Originally Posted by corsair23
Well, I don't buy it. First, you have to build the wind farms. That won't be very quick. Then you have to get enough people to start buying CNG burning vehicles to use up the 22% of CNG that was previously used to make electricity. Of course you need a car manufacturer to make all of the CNG buring cars or come up with conversion kits for existing vehicles. Then, you need to add to the infrastructure to get CNG available to people to fill up or offer some sort of home fill up kit. It would sort of ruin the economics of it if people have to drive 10 or 20 miles to "fill up" somewhere that they can get CNG.
I do buy it. Maybe I'm just an optimist. If we make it a priority, and put some money and political will behind it, we can make it happen. More than any other country, Americans have the ability to make it happen when we decide that it needs to happen.
In 1962, JFK said this:
We choose to go to the moon. We choose to go to the moon in this decade and do the other things, not because they are easy, but because they are hard, because that goal will serve to organize and measure the best of our energies and skills, because that challenge is one that we are willing to accept, one we are unwilling to postpone, and one which we intend to win, and the others, too.
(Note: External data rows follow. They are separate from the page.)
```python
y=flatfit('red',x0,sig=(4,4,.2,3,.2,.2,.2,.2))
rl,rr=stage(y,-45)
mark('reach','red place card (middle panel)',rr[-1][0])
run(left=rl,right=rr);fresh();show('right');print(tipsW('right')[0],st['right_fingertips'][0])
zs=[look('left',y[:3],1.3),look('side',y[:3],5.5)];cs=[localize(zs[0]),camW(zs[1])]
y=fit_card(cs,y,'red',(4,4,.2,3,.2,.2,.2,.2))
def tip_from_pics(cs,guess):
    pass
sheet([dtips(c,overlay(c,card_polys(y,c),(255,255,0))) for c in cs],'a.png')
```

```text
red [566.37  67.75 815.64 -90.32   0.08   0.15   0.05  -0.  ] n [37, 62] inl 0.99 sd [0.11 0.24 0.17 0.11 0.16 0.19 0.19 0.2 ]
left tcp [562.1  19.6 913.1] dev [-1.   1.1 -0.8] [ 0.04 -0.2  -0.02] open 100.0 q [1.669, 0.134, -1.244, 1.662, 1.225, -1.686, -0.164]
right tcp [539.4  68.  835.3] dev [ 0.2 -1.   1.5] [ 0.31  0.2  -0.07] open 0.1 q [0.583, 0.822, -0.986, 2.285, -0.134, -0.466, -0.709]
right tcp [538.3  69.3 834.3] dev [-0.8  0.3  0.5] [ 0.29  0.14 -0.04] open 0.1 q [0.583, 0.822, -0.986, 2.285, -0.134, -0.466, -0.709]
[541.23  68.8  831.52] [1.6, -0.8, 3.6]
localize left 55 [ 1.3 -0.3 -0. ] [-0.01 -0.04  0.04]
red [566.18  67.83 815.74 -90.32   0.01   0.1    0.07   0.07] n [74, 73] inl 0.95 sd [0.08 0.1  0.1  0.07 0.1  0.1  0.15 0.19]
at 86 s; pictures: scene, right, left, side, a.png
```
In 1969, Neil Armstrong was walking on the moon. That was in less than 7 years
, and they had to invent everything from scratch.
Unlike NASA in the 1960s, we've already invented wind farms, turbines, and CNG burning vehicles. If it takes 20 years to build a bunch of fuel stations for CNG, then that's because there's no profit in it. Think how quickly Compuserve, AOL and Prodigy built nationwide networks of dial-up centers back in the mid-90s. If there is money to be made, American ingenuity will kick into high gear. Nobody is as creative as we are at solving problems to make money. Nobody.
If T Boone Pickens is involved in it, there is money to be made. He's no fool. I don't buy him as an altruist -- he's a capitalist.
In summary, God bless America, and may we tell all the idiots in the world to keep their damn oil.
Man, I should run for office. Or be a preacher. Hallelujah, and pass the pale ale.